Marla knew she might say something stupid and lose her job, so she didn’t reply at all.

“You know that foreign man out there with the dog?” Moss’ unofficial interrogation had begun, and Marla felt like a prisoner of war.

“His name is Eddie Gruzins. He’s Latvian, but he’s been living up Shale Creek for over fifty years, ever since the Iron Curtain came down on his homeland. He used to come in sometimes for a cup of coffee or a chat at the place where I used to work, before —”

“Well, listen good,” Moss snarled. “We don’t need that kind of riff-raff immigrant in here, not him or his filthy dog.” Knowing he needed Marla’s cooperation if it came to an inquiry about the incident, he paused, then cooed with slimy passive aggression, “Now, do we, Marla?”
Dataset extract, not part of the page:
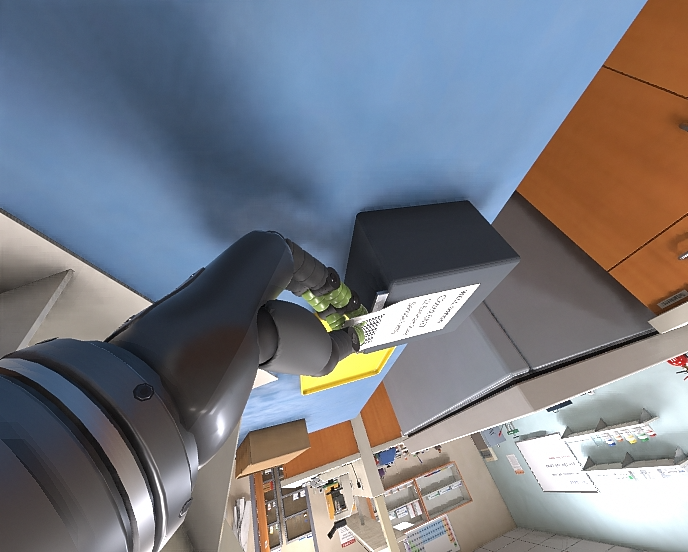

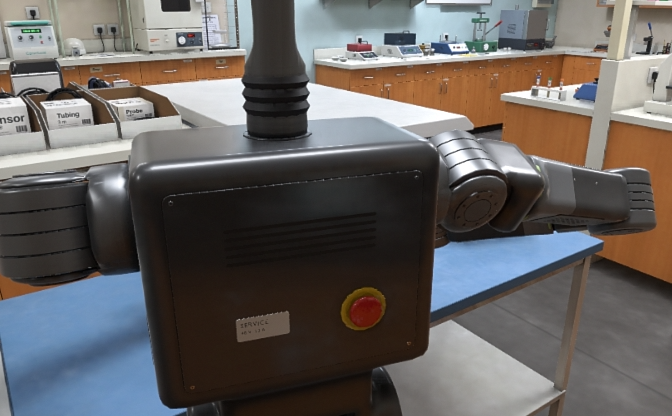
She didn’t answer him, but raised her eyes and glared back. Her self-concerns had evaporated with the word “filthy.”

“What you did was … completely unnecessary, Mr. Moss.” Her voice was surprisingly composed. She wasn’t afraid of him. “What happened out there was a tragedy. But the only filthy part about it is how long it will take to make things right again around here.”
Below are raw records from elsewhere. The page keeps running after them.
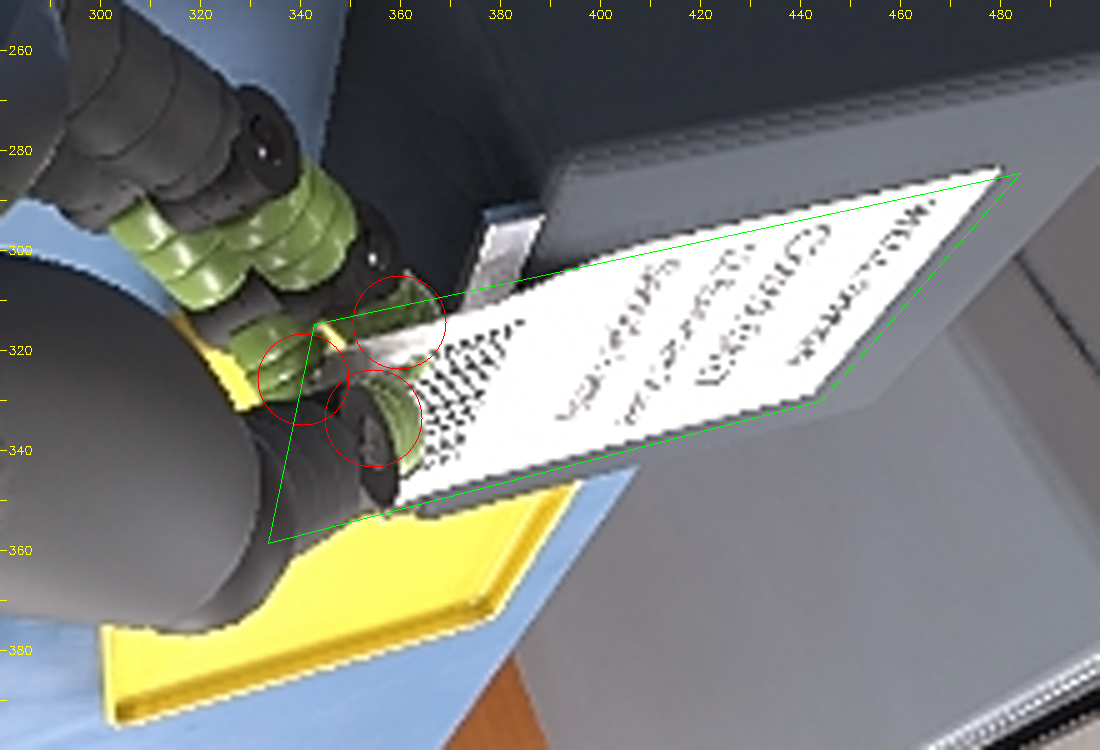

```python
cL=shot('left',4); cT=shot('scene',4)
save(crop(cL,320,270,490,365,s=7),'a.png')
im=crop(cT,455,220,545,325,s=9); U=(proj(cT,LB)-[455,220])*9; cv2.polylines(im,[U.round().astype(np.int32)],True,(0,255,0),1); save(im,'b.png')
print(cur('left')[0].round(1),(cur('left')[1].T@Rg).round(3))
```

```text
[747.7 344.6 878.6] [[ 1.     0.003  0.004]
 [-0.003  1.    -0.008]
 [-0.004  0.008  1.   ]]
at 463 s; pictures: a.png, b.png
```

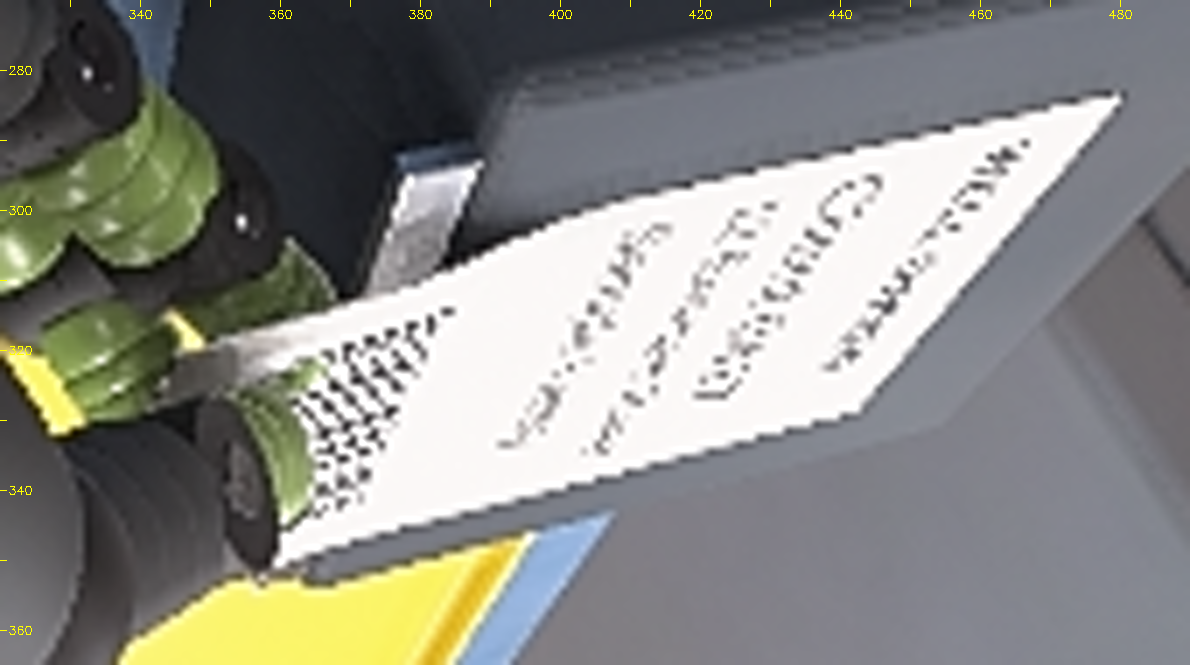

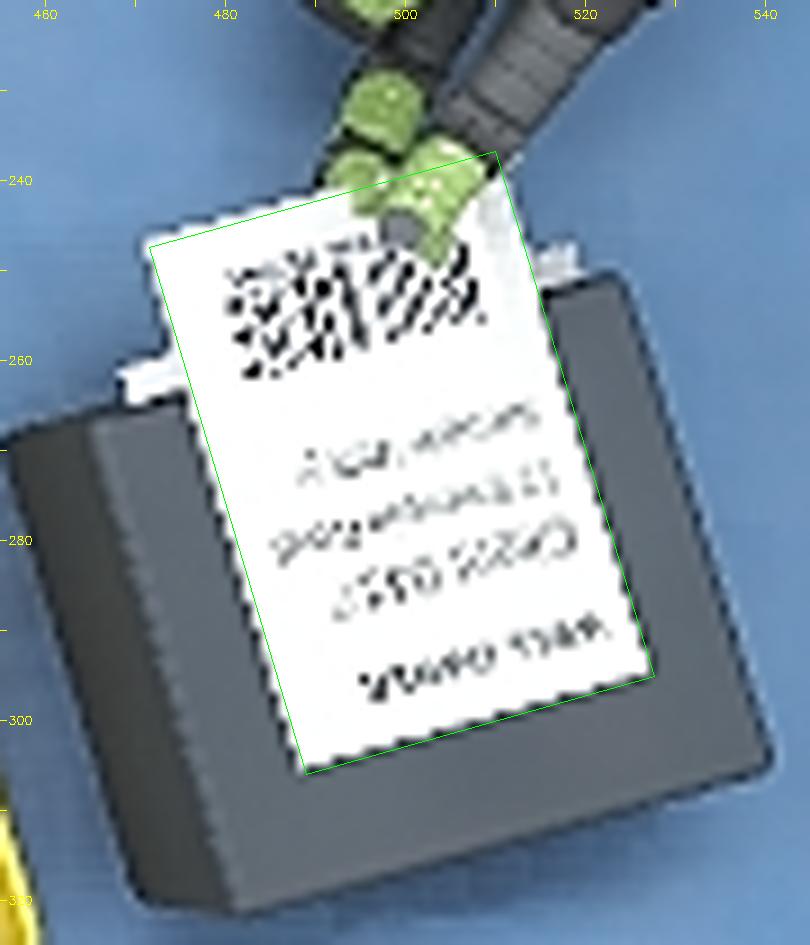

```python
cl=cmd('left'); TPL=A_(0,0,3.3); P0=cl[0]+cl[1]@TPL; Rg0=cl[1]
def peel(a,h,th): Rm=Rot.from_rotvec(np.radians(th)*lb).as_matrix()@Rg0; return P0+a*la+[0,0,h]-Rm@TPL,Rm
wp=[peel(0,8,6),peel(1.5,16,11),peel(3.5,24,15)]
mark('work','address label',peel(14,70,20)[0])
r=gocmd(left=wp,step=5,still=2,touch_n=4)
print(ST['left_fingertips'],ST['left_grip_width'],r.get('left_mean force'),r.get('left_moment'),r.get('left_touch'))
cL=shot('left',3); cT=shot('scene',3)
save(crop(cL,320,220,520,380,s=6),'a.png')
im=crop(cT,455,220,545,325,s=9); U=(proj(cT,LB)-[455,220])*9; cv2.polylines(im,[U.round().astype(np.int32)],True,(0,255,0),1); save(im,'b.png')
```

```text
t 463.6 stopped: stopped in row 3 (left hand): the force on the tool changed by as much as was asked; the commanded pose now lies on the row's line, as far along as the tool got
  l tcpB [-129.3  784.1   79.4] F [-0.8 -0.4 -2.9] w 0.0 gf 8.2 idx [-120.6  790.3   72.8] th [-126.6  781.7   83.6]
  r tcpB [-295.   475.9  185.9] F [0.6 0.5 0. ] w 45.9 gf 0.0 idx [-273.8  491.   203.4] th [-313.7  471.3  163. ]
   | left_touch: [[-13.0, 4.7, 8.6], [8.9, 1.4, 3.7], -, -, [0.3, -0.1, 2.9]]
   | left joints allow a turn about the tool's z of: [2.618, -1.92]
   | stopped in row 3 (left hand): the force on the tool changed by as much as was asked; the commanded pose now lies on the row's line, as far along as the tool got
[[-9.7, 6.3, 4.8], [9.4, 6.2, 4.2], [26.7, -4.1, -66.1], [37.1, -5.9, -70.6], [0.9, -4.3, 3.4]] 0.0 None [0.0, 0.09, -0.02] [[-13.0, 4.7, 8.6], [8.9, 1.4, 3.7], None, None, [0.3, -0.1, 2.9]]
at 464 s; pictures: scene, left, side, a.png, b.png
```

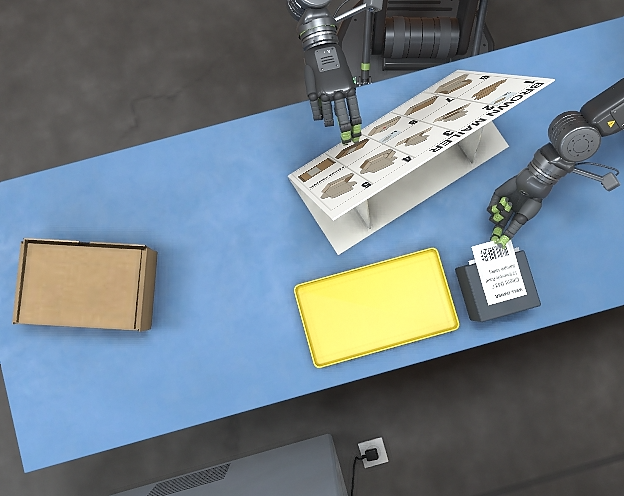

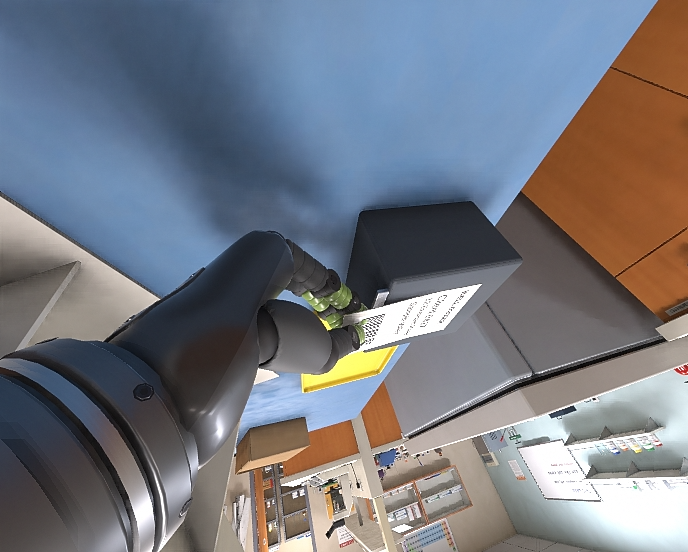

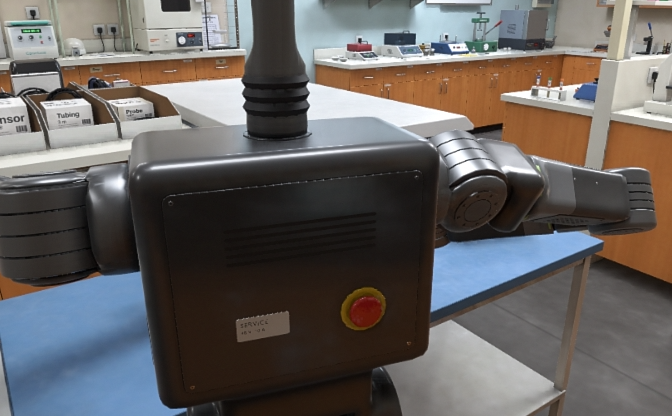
Her supervisor pursed his lips and took a step back, lifting his chin to make himself a half inch taller.

“I don’t know what’s gotten into you, Marla. Are you on drugs or something?”

Marla’s jaw clenched. She felt like slapping him, or laughing in his face, or both. While these possibilities competed in her conscience, the two stared each other down. Breaking the stalemate, Mr. Moss took out a tiny notebook and began to scribble.
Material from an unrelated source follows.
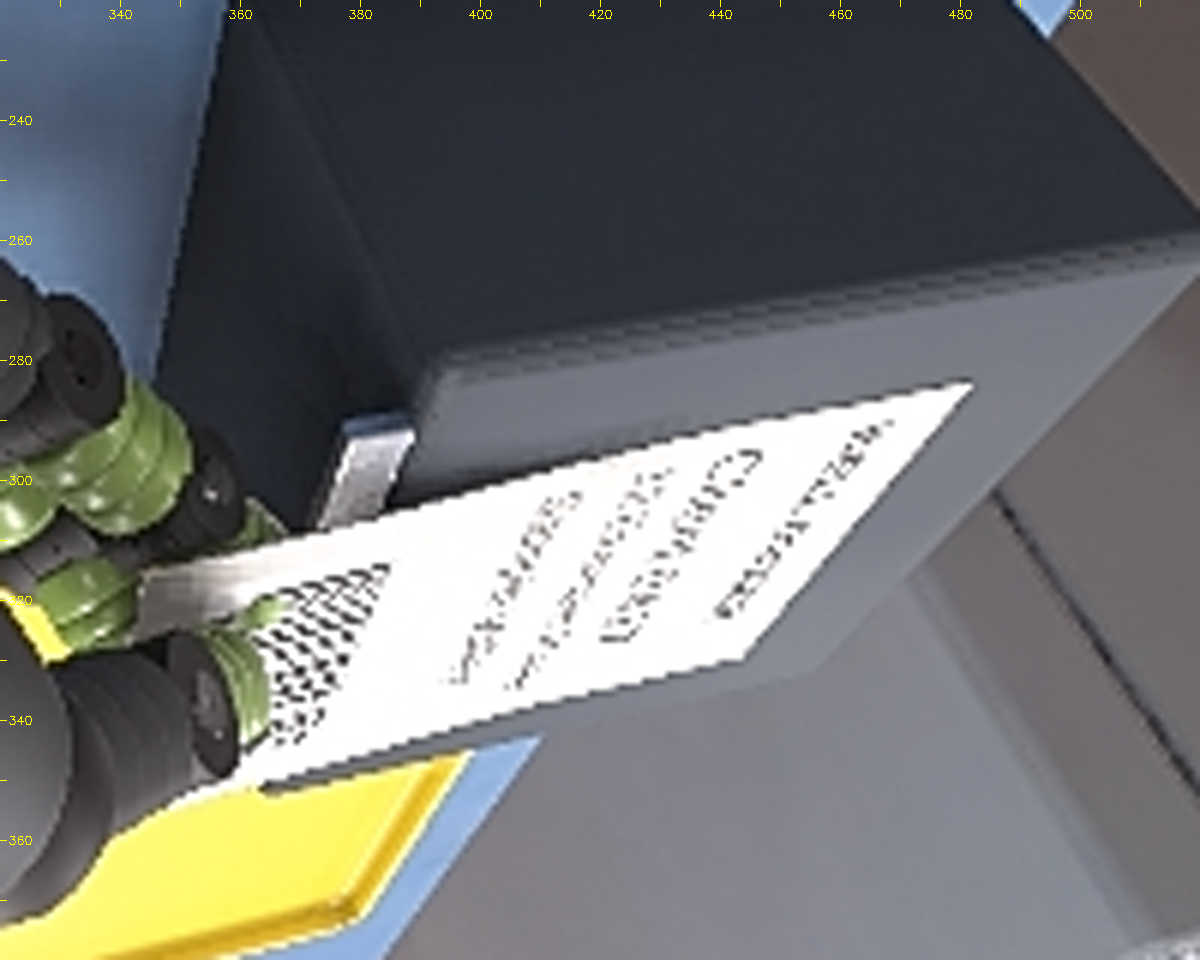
Marla knew, either way, she was bound to lose. So, why waste her breath? She’d let her boss stew in his own sorry juices. Work was not life and death. It was only money, and lousy money at that, just a rusty sip from a crappy cup of coffee. A real bottomless bargain. Hell no, not anymore. Marla had made up her mind to quit.

 

Fifteen minutes later, things were back to normal at WhaleMart. Marla defrosted another tray of muffins. She intended to finish her shift and give notice. Over the loudspeaker, Mr. Moss got back to business, informing shoppers of an unadvertised discount on left-over paint in Aisle One. Then, in a sudden whirlwind, the bi-colored banners exploded upward like frightened birds and a blue blur plowed through the double doors, smashing everything between them and the Customer Service Desk. Florescent bulbs crashed down from the ceiling. Flying glass, door frames, display cases, a million bits of paper, dust and plastic bags exploded inside the store’s main entrance. The truck slid across the polished linoleum floor and careened into the pyramid of bargains. Eddie slumped over the steering wheel, crying like an inconsolable child.

        

The local editor’s headline downplayed the incident: Shale City Loses Best Friend. Inside there was a double page of advertisements for holiday values and employment opportunities at WhaleMart. A photo of Riga, blown up to show his sweetest features, appeared in the Obituaries. Riga’s fluid brown eyes were dark, trusting, and innocent. Unlike everyone who remembered and missed him, he was out of his misery. Edvard Gruzins was listed as his sole survivor.